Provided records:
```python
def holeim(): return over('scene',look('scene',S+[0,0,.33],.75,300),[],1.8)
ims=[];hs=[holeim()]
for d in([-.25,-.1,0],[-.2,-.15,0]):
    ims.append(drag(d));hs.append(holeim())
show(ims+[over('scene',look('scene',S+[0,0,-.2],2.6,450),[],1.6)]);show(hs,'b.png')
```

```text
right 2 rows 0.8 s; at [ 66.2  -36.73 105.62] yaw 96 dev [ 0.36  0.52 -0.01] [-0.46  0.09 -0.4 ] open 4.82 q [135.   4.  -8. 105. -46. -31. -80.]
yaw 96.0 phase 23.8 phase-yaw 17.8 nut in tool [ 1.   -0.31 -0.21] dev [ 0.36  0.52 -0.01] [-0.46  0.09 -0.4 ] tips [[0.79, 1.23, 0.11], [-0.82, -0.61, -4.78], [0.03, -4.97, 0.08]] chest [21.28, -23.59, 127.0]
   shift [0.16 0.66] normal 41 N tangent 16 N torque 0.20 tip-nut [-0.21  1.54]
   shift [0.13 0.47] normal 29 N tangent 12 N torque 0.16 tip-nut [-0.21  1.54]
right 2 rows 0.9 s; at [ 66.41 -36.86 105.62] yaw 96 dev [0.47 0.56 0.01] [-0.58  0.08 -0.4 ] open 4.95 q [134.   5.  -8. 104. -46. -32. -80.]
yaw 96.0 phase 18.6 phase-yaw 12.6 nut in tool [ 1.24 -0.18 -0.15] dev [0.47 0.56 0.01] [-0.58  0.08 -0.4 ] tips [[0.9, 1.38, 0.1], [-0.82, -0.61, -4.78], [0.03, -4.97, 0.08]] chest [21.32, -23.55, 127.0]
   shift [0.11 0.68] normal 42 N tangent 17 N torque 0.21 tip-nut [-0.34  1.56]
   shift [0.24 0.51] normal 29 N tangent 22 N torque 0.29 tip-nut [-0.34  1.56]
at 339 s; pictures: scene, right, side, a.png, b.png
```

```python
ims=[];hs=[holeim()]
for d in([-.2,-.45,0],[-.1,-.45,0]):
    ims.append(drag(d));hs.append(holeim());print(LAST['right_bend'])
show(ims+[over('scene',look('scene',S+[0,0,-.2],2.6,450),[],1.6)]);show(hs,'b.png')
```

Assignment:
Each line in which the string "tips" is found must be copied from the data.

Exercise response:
yaw 96.0 phase 23.8 phase-yaw 17.8 nut in tool [ 1.   -0.31 -0.21] dev [ 0.36  0.52 -0.01] [-0.46  0.09 -0.4 ] tips [[0.79, 1.23, 0.11], [-0.82, -0.61, -4.78], [0.03, -4.97, 0.08]] chest [21.28, -23.59, 127.0]
yaw 96.0 phase 18.6 phase-yaw 12.6 nut in tool [ 1.24 -0.18 -0.15] dev [0.47 0.56 0.01] [-0.58  0.08 -0.4 ] tips [[0.9, 1.38, 0.1], [-0.82, -0.61, -4.78], [0.03, -4.97, 0.08]] chest [21.32, -23.55, 127.0]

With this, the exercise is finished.